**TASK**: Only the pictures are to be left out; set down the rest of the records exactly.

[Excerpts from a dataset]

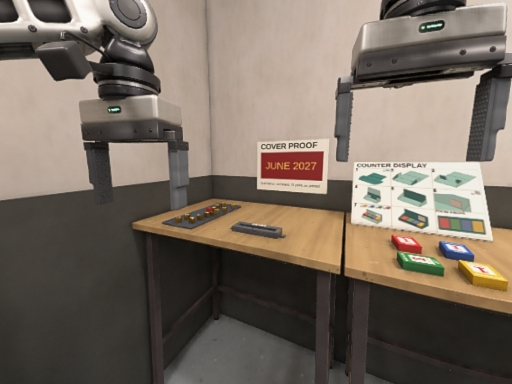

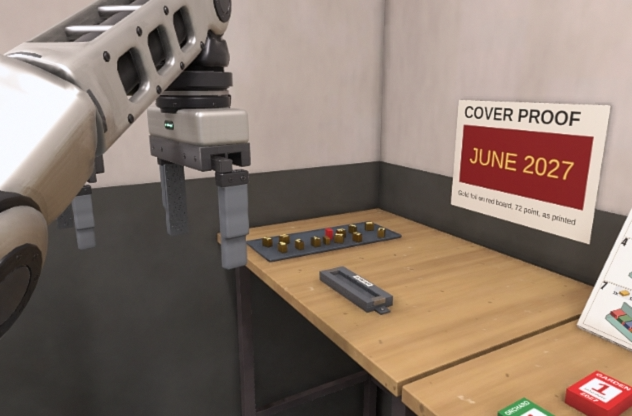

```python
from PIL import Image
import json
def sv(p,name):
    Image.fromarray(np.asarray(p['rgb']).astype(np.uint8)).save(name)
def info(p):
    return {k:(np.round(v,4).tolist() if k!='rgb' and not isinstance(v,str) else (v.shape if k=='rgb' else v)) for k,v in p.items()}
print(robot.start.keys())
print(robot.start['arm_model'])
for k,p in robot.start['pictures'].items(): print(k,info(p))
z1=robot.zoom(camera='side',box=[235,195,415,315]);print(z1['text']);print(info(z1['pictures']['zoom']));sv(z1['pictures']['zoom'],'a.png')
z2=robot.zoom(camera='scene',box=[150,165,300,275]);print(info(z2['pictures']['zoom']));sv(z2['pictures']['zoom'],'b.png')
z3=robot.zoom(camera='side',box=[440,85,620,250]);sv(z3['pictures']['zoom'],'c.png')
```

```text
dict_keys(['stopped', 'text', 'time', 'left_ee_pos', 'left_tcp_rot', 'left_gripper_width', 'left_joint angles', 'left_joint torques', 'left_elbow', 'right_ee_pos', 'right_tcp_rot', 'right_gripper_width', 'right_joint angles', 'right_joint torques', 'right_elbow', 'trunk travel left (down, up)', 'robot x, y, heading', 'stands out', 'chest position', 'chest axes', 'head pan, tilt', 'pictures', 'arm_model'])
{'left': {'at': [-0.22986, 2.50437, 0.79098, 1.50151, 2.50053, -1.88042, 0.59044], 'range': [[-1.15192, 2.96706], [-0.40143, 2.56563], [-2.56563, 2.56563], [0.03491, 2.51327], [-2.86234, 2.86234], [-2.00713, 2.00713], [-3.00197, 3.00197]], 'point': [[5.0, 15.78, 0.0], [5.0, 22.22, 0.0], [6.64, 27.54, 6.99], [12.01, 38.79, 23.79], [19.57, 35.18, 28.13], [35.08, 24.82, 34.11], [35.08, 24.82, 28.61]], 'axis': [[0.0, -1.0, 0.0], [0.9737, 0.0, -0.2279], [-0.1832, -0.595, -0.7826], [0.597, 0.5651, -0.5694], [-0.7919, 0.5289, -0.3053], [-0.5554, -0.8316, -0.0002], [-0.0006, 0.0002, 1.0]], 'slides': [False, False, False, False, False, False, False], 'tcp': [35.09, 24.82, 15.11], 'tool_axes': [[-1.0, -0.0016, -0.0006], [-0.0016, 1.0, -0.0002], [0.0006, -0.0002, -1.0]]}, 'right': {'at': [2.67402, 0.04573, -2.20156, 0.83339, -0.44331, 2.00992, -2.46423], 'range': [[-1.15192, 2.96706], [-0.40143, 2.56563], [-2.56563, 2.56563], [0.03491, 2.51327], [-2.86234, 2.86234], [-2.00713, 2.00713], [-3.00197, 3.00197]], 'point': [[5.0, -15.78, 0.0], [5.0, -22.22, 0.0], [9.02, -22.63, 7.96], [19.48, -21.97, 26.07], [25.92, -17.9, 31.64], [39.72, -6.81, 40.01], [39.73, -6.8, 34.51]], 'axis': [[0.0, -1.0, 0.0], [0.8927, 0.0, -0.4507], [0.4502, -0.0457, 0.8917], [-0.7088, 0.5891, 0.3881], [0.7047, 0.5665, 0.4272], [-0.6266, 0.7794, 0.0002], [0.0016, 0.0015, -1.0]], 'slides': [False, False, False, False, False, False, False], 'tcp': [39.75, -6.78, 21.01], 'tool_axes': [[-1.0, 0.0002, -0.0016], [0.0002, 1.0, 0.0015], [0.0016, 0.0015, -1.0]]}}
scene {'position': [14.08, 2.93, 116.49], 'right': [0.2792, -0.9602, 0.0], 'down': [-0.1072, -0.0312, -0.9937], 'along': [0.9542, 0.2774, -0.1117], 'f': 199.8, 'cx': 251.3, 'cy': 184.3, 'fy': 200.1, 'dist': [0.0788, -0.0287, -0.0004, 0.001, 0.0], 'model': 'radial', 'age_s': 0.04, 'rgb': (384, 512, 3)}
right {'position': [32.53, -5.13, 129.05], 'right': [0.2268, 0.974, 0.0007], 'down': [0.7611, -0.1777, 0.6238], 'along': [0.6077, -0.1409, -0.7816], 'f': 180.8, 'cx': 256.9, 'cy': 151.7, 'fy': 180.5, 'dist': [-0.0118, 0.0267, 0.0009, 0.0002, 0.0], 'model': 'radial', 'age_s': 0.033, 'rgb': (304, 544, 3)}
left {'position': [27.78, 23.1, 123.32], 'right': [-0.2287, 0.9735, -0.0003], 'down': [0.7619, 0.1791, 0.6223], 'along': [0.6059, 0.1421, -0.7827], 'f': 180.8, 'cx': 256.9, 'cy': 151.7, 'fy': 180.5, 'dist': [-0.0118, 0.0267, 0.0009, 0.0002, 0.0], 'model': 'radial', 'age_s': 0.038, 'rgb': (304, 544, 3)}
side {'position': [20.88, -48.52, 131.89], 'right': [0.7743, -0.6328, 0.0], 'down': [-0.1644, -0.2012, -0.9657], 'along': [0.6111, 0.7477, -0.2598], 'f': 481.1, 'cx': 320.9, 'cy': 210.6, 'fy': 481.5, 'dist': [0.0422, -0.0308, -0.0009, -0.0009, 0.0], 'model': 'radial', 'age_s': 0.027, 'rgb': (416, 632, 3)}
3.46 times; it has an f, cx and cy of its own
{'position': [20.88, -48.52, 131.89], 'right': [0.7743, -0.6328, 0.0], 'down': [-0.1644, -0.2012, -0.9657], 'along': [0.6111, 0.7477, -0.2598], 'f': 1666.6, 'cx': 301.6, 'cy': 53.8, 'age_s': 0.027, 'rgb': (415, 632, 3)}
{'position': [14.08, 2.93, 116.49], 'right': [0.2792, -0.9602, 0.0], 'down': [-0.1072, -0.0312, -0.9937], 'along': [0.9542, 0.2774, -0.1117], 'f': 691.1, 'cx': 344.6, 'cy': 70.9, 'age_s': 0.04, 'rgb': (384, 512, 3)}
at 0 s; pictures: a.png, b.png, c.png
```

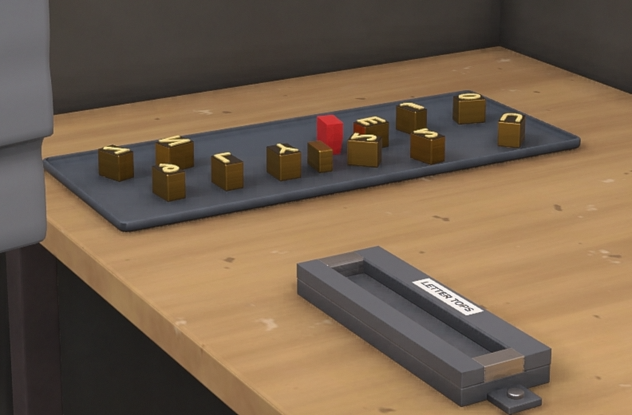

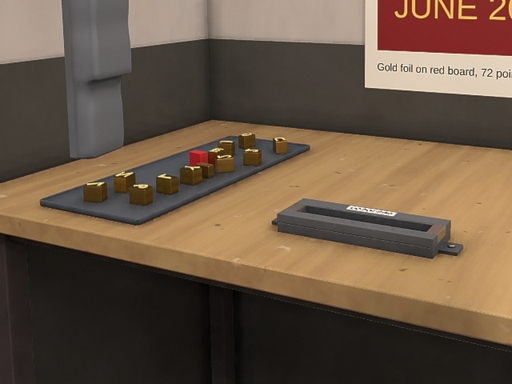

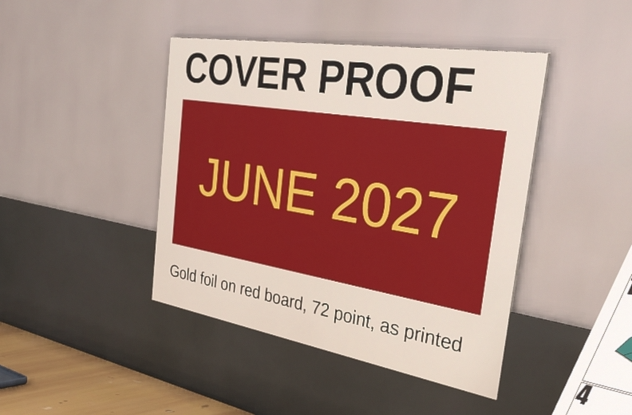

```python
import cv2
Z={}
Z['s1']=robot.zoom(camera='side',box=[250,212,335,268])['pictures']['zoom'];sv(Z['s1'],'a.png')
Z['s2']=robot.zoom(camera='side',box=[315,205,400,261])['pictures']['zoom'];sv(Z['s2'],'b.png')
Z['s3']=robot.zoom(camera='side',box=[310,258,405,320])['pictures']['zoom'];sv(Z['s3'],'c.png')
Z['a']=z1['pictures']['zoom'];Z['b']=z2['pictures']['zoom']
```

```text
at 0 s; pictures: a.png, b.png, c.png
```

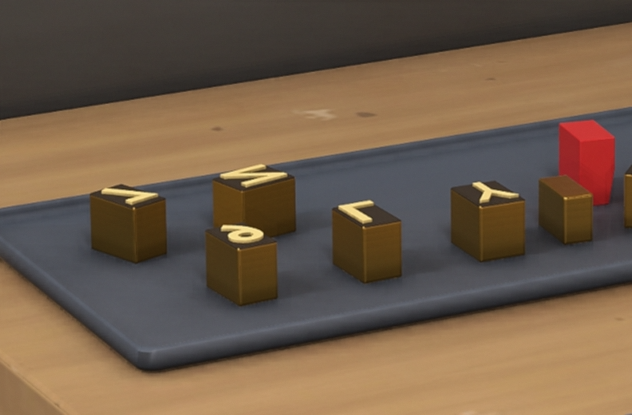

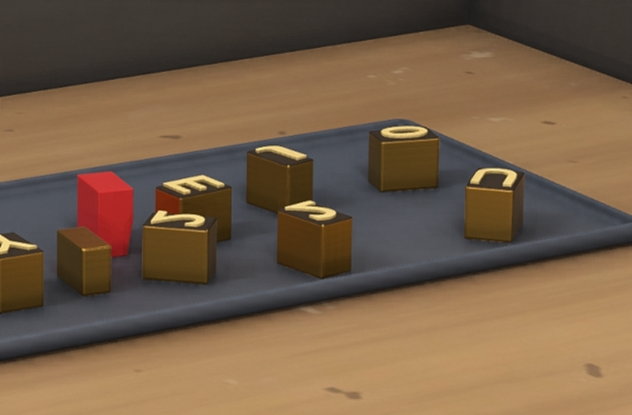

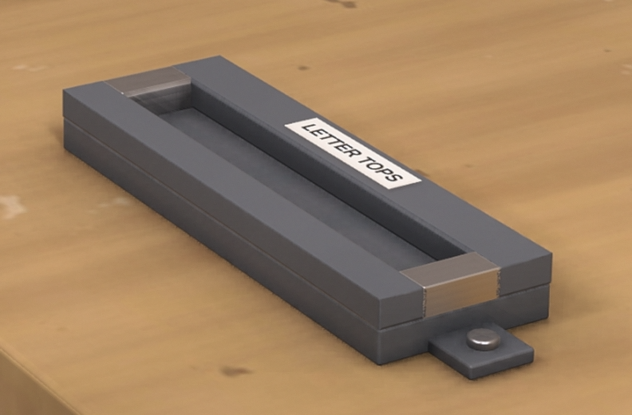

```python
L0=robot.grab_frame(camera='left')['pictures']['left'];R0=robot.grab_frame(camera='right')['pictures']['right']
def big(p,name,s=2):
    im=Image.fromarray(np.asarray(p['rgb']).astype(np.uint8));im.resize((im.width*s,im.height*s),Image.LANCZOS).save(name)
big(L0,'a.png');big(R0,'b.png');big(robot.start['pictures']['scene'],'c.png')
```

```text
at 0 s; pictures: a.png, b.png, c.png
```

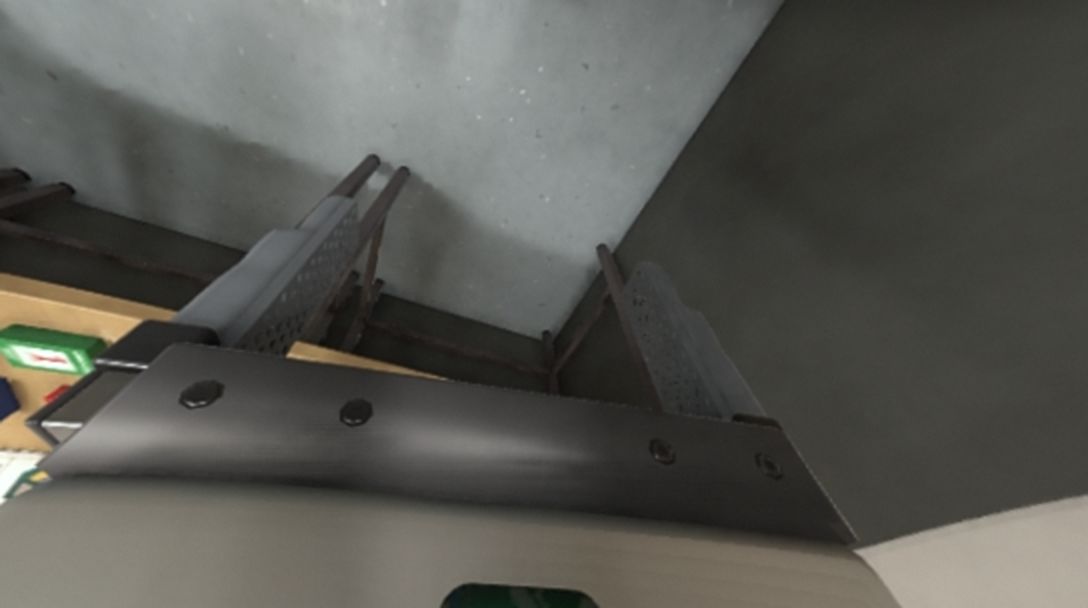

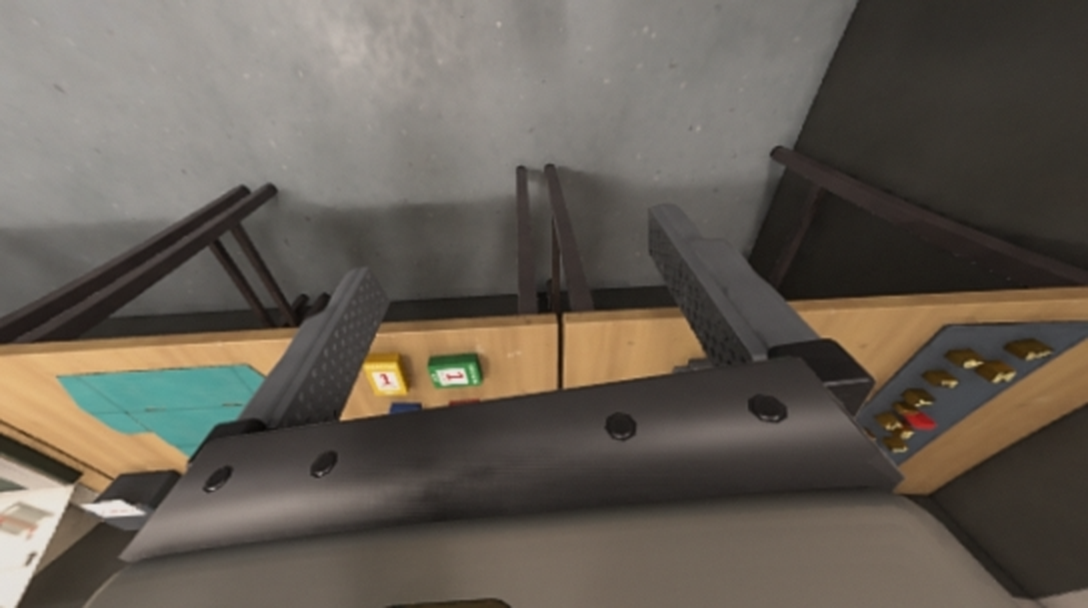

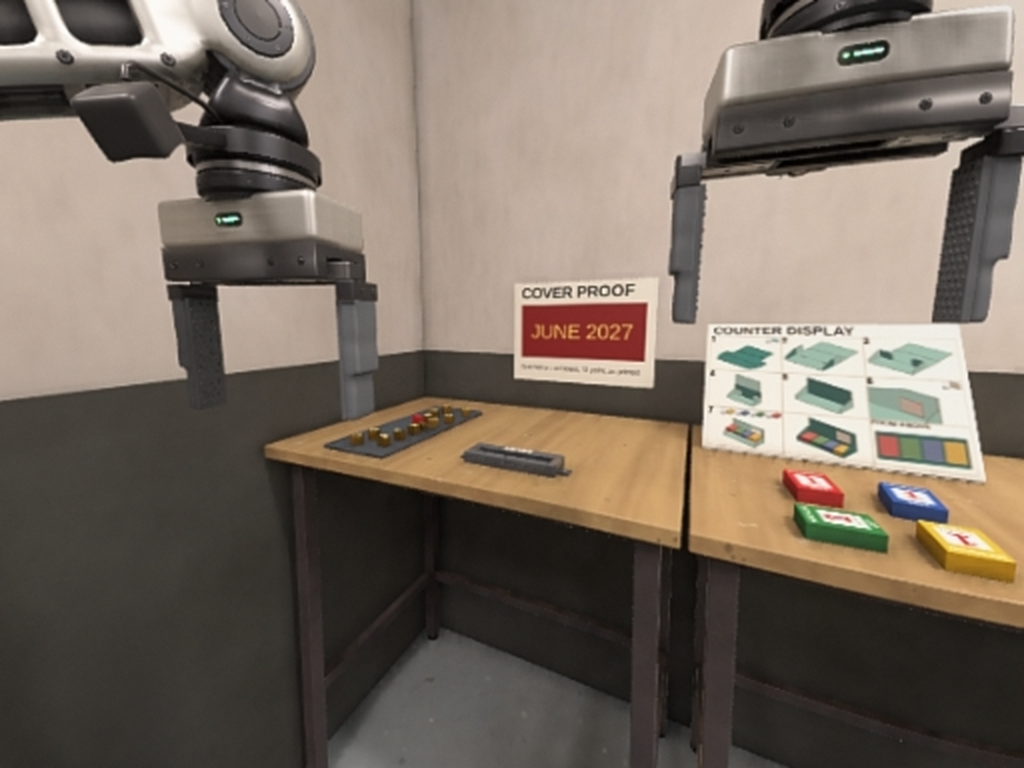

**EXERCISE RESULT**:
```python
from PIL import Image
import json
def sv(p,name):
    Image.fromarray(np.asarray(p['rgb']).astype(np.uint8)).save(name)
def info(p):
    return {k:(np.round(v,4).tolist() if k!='rgb' and not isinstance(v,str) else (v.shape if k=='rgb' else v)) for k,v in p.items()}
print(robot.start.keys())
print(robot.start['arm_model'])
for k,p in robot.start['pictures'].items(): print(k,info(p))
z1=robot.zoom(camera='side',box=[235,195,415,315]);print(z1['text']);print(info(z1['pictures']['zoom']));sv(z1['pictures']['zoom'],'a.png')
z2=robot.zoom(camera='scene',box=[150,165,300,275]);print(info(z2['pictures']['zoom']));sv(z2['pictures']['zoom'],'b.png')
z3=robot.zoom(camera='side',box=[440,85,620,250]);sv(z3['pictures']['zoom'],'c.png')
```

```text
dict_keys(['stopped', 'text', 'time', 'left_ee_pos', 'left_tcp_rot', 'left_gripper_width', 'left_joint angles', 'left_joint torques', 'left_elbow', 'right_ee_pos', 'right_tcp_rot', 'right_gripper_width', 'right_joint angles', 'right_joint torques', 'right_elbow', 'trunk travel left (down, up)', 'robot x, y, heading', 'stands out', 'chest position', 'chest axes', 'head pan, tilt', 'pictures', 'arm_model'])
{'left': {'at': [-0.22986, 2.50437, 0.79098, 1.50151, 2.50053, -1.88042, 0.59044], 'range': [[-1.15192, 2.96706], [-0.40143, 2.56563], [-2.56563, 2.56563], [0.03491, 2.51327], [-2.86234, 2.86234], [-2.00713, 2.00713], [-3.00197, 3.00197]], 'point': [[5.0, 15.78, 0.0], [5.0, 22.22, 0.0], [6.64, 27.54, 6.99], [12.01, 38.79, 23.79], [19.57, 35.18, 28.13], [35.08, 24.82, 34.11], [35.08, 24.82, 28.61]], 'axis': [[0.0, -1.0, 0.0], [0.9737, 0.0, -0.2279], [-0.1832, -0.595, -0.7826], [0.597, 0.5651, -0.5694], [-0.7919, 0.5289, -0.3053], [-0.5554, -0.8316, -0.0002], [-0.0006, 0.0002, 1.0]], 'slides': [False, False, False, False, False, False, False], 'tcp': [35.09, 24.82, 15.11], 'tool_axes': [[-1.0, -0.0016, -0.0006], [-0.0016, 1.0, -0.0002], [0.0006, -0.0002, -1.0]]}, 'right': {'at': [2.67402, 0.04573, -2.20156, 0.83339, -0.44331, 2.00992, -2.46423], 'range': [[-1.15192, 2.96706], [-0.40143, 2.56563], [-2.56563, 2.56563], [0.03491, 2.51327], [-2.86234, 2.86234], [-2.00713, 2.00713], [-3.00197, 3.00197]], 'point': [[5.0, -15.78, 0.0], [5.0, -22.22, 0.0], [9.02, -22.63, 7.96], [19.48, -21.97, 26.07], [25.92, -17.9, 31.64], [39.72, -6.81, 40.01], [39.73, -6.8, 34.51]], 'axis': [[0.0, -1.0, 0.0], [0.8927, 0.0, -0.4507], [0.4502, -0.0457, 0.8917], [-0.7088, 0.5891, 0.3881], [0.7047, 0.5665, 0.4272], [-0.6266, 0.7794, 0.0002], [0.0016, 0.0015, -1.0]], 'slides': [False, False, False, False, False, False, False], 'tcp': [39.75, -6.78, 21.01], 'tool_axes': [[-1.0, 0.0002, -0.0016], [0.0002, 1.0, 0.0015], [0.0016, 0.0015, -1.0]]}}
scene {'position': [14.08, 2.93, 116.49], 'right': [0.2792, -0.9602, 0.0], 'down': [-0.1072, -0.0312, -0.9937], 'along': [0.9542, 0.2774, -0.1117], 'f': 199.8, 'cx': 251.3, 'cy': 184.3, 'fy': 200.1, 'dist': [0.0788, -0.0287, -0.0004, 0.001, 0.0], 'model': 'radial', 'age_s': 0.04, 'rgb': (384, 512, 3)}
right {'position': [32.53, -5.13, 129.05], 'right': [0.2268, 0.974, 0.0007], 'down': [0.7611, -0.1777, 0.6238], 'along': [0.6077, -0.1409, -0.7816], 'f': 180.8, 'cx': 256.9, 'cy': 151.7, 'fy': 180.5, 'dist': [-0.0118, 0.0267, 0.0009, 0.0002, 0.0], 'model': 'radial', 'age_s': 0.033, 'rgb': (304, 544, 3)}
left {'position': [27.78, 23.1, 123.32], 'right': [-0.2287, 0.9735, -0.0003], 'down': [0.7619, 0.1791, 0.6223], 'along': [0.6059, 0.1421, -0.7827], 'f': 180.8, 'cx': 256.9, 'cy': 151.7, 'fy': 180.5, 'dist': [-0.0118, 0.0267, 0.0009, 0.0002, 0.0], 'model': 'radial', 'age_s': 0.038, 'rgb': (304, 544, 3)}
side {'position': [20.88, -48.52, 131.89], 'right': [0.7743, -0.6328, 0.0], 'down': [-0.1644, -0.2012, -0.9657], 'along': [0.6111, 0.7477, -0.2598], 'f': 481.1, 'cx': 320.9, 'cy': 210.6, 'fy': 481.5, 'dist': [0.0422, -0.0308, -0.0009, -0.0009, 0.0], 'model': 'radial', 'age_s': 0.027, 'rgb': (416, 632, 3)}
3.46 times; it has an f, cx and cy of its own
{'position': [20.88, -48.52, 131.89], 'right': [0.7743, -0.6328, 0.0], 'down': [-0.1644, -0.2012, -0.9657], 'along': [0.6111, 0.7477, -0.2598], 'f': 1666.6, 'cx': 301.6, 'cy': 53.8, 'age_s': 0.027, 'rgb': (415, 632, 3)}
{'position': [14.08, 2.93, 116.49], 'right': [0.2792, -0.9602, 0.0], 'down': [-0.1072, -0.0312, -0.9937], 'along': [0.9542, 0.2774, -0.1117], 'f': 691.1, 'cx': 344.6, 'cy': 70.9, 'age_s': 0.04, 'rgb': (384, 512, 3)}
at 0 s; pictures: a.png, b.png, c.png
```




```python
import cv2
Z={}
Z['s1']=robot.zoom(camera='side',box=[250,212,335,268])['pictures']['zoom'];sv(Z['s1'],'a.png')
Z['s2']=robot.zoom(camera='side',box=[315,205,400,261])['pictures']['zoom'];sv(Z['s2'],'b.png')
Z['s3']=robot.zoom(camera='side',box=[310,258,405,320])['pictures']['zoom'];sv(Z['s3'],'c.png')
Z['a']=z1['pictures']['zoom'];Z['b']=z2['pictures']['zoom']
```

```text
at 0 s; pictures: a.png, b.png, c.png
```




```python
L0=robot.grab_frame(camera='left')['pictures']['left'];R0=robot.grab_frame(camera='right')['pictures']['right']
def big(p,name,s=2):
    im=Image.fromarray(np.asarray(p['rgb']).astype(np.uint8));im.resize((im.width*s,im.height*s),Image.LANCZOS).save(name)
big(L0,'a.png');big(R0,'b.png');big(robot.start['pictures']['scene'],'c.png')
```

```text
at 0 s; pictures: a.png, b.png, c.png
```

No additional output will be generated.